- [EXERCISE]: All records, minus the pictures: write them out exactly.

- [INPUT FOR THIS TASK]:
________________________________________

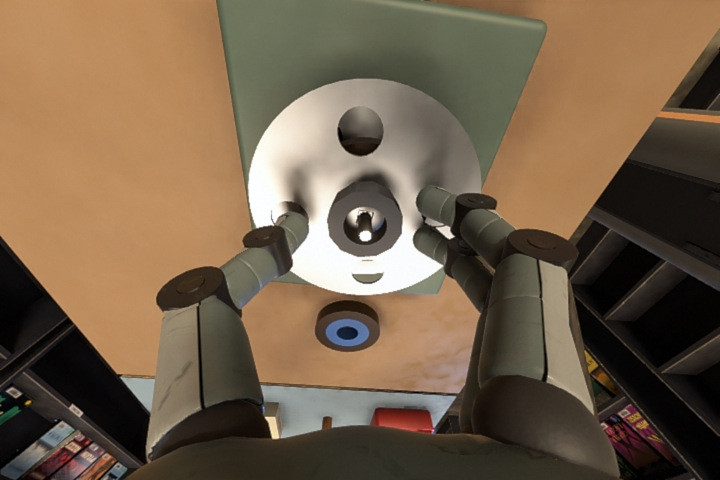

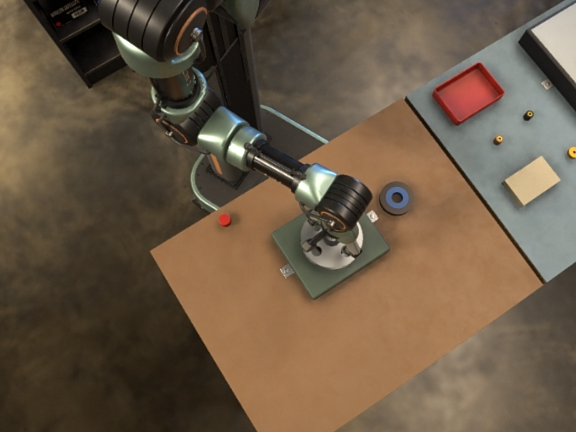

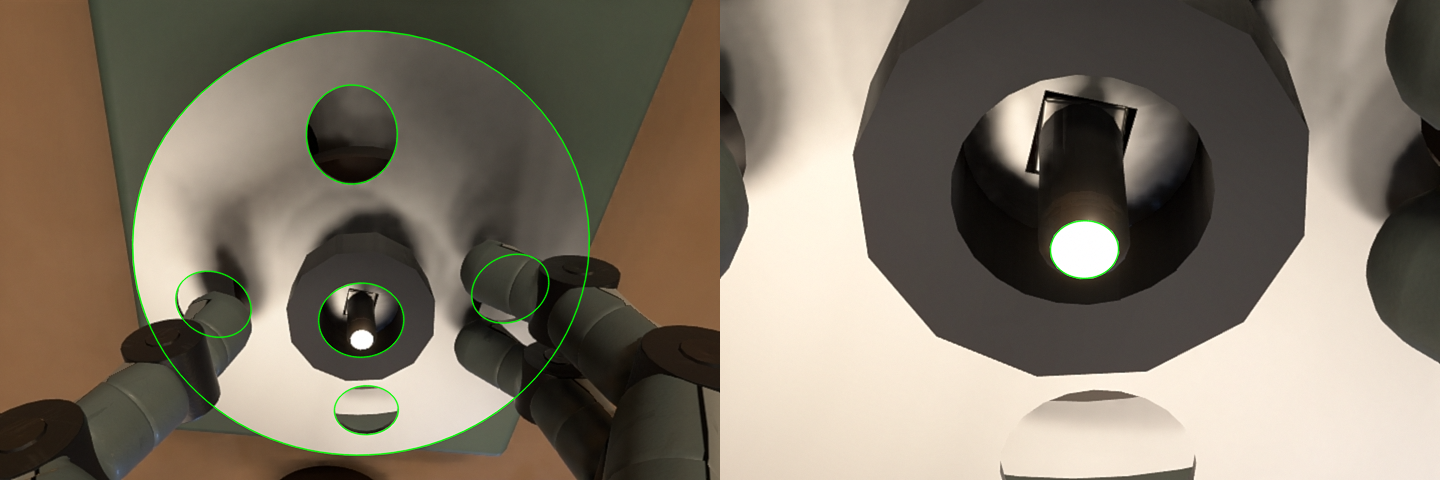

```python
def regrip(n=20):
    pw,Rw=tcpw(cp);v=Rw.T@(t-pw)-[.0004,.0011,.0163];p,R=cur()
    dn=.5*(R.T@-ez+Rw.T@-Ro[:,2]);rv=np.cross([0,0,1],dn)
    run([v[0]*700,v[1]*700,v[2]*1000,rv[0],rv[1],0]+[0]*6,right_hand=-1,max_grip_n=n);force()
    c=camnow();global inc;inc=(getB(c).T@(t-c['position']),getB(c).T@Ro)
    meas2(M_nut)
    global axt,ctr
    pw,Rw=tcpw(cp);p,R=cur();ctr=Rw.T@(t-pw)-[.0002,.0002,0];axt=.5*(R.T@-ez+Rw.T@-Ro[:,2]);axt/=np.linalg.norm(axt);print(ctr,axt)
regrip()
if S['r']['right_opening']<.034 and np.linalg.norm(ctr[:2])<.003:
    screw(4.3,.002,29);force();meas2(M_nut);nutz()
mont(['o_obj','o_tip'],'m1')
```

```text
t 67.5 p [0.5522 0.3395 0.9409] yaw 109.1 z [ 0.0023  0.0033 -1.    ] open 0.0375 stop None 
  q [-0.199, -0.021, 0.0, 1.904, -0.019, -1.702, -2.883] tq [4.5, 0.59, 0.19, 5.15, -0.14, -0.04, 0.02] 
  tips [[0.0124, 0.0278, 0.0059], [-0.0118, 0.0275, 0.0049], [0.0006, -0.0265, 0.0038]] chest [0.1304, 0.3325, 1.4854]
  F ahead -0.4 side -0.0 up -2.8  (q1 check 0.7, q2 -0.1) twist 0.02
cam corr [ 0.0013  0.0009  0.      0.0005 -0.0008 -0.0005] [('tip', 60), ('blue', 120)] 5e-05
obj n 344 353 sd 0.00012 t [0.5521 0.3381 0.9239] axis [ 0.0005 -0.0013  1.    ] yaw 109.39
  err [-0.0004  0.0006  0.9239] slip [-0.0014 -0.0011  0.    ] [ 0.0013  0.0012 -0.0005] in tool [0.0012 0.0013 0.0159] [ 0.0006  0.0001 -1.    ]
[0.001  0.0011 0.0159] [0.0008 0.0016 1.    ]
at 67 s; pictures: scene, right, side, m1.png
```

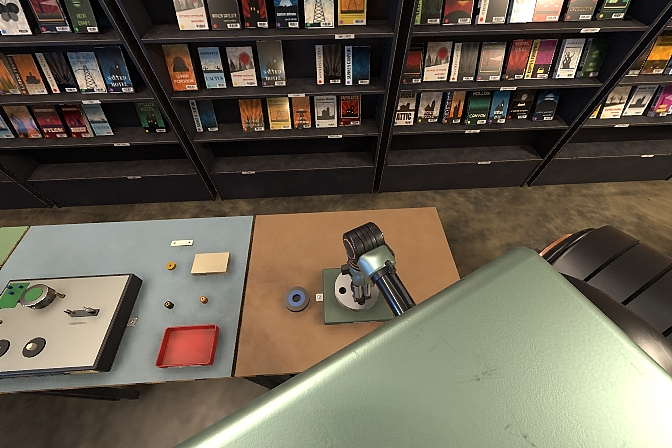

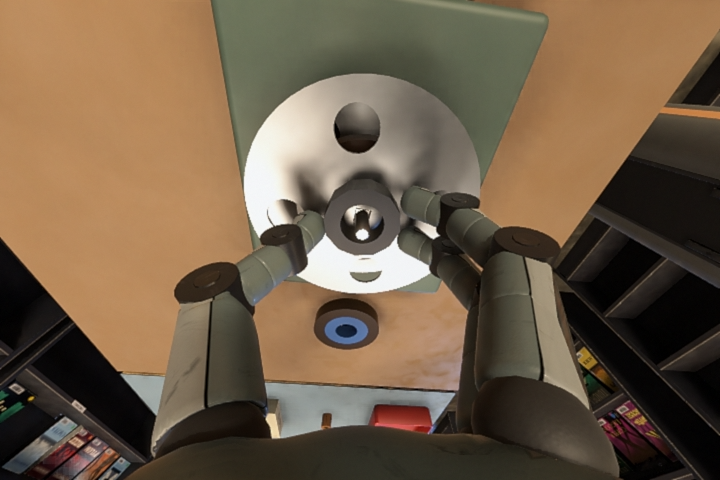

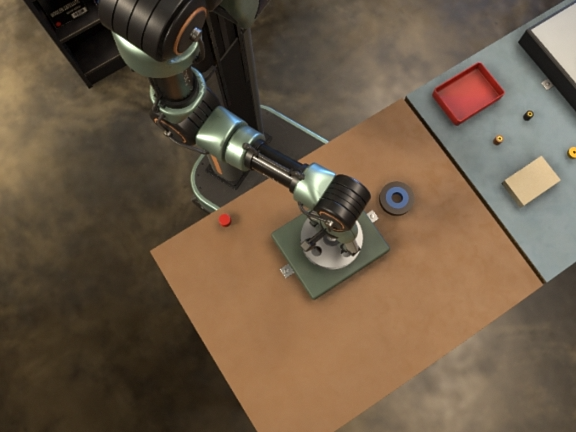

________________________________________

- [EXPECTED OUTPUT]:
```python
def regrip(n=20):
    pw,Rw=tcpw(cp);v=Rw.T@(t-pw)-[.0004,.0011,.0163];p,R=cur()
    dn=.5*(R.T@-ez+Rw.T@-Ro[:,2]);rv=np.cross([0,0,1],dn)
    run([v[0]*700,v[1]*700,v[2]*1000,rv[0],rv[1],0]+[0]*6,right_hand=-1,max_grip_n=n);force()
    c=camnow();global inc;inc=(getB(c).T@(t-c['position']),getB(c).T@Ro)
    meas2(M_nut)
    global axt,ctr
    pw,Rw=tcpw(cp);p,R=cur();ctr=Rw.T@(t-pw)-[.0002,.0002,0];axt=.5*(R.T@-ez+Rw.T@-Ro[:,2]);axt/=np.linalg.norm(axt);print(ctr,axt)
regrip()
if S['r']['right_opening']<.034 and np.linalg.norm(ctr[:2])<.003:
    screw(4.3,.002,29);force();meas2(M_nut);nutz()
mont(['o_obj','o_tip'],'m1')
```

```text
t 67.5 p [0.5522 0.3395 0.9409] yaw 109.1 z [ 0.0023  0.0033 -1.    ] open 0.0375 stop None 
  q [-0.199, -0.021, 0.0, 1.904, -0.019, -1.702, -2.883] tq [4.5, 0.59, 0.19, 5.15, -0.14, -0.04, 0.02] 
  tips [[0.0124, 0.0278, 0.0059], [-0.0118, 0.0275, 0.0049], [0.0006, -0.0265, 0.0038]] chest [0.1304, 0.3325, 1.4854]
  F ahead -0.4 side -0.0 up -2.8  (q1 check 0.7, q2 -0.1) twist 0.02
cam corr [ 0.0013  0.0009  0.      0.0005 -0.0008 -0.0005] [('tip', 60), ('blue', 120)] 5e-05
obj n 344 353 sd 0.00012 t [0.5521 0.3381 0.9239] axis [ 0.0005 -0.0013  1.    ] yaw 109.39
  err [-0.0004  0.0006  0.9239] slip [-0.0014 -0.0011  0.    ] [ 0.0013  0.0012 -0.0005] in tool [0.0012 0.0013 0.0159] [ 0.0006  0.0001 -1.    ]
[0.001  0.0011 0.0159] [0.0008 0.0016 1.    ]
at 67 s; pictures: scene, right, side, m1.png
```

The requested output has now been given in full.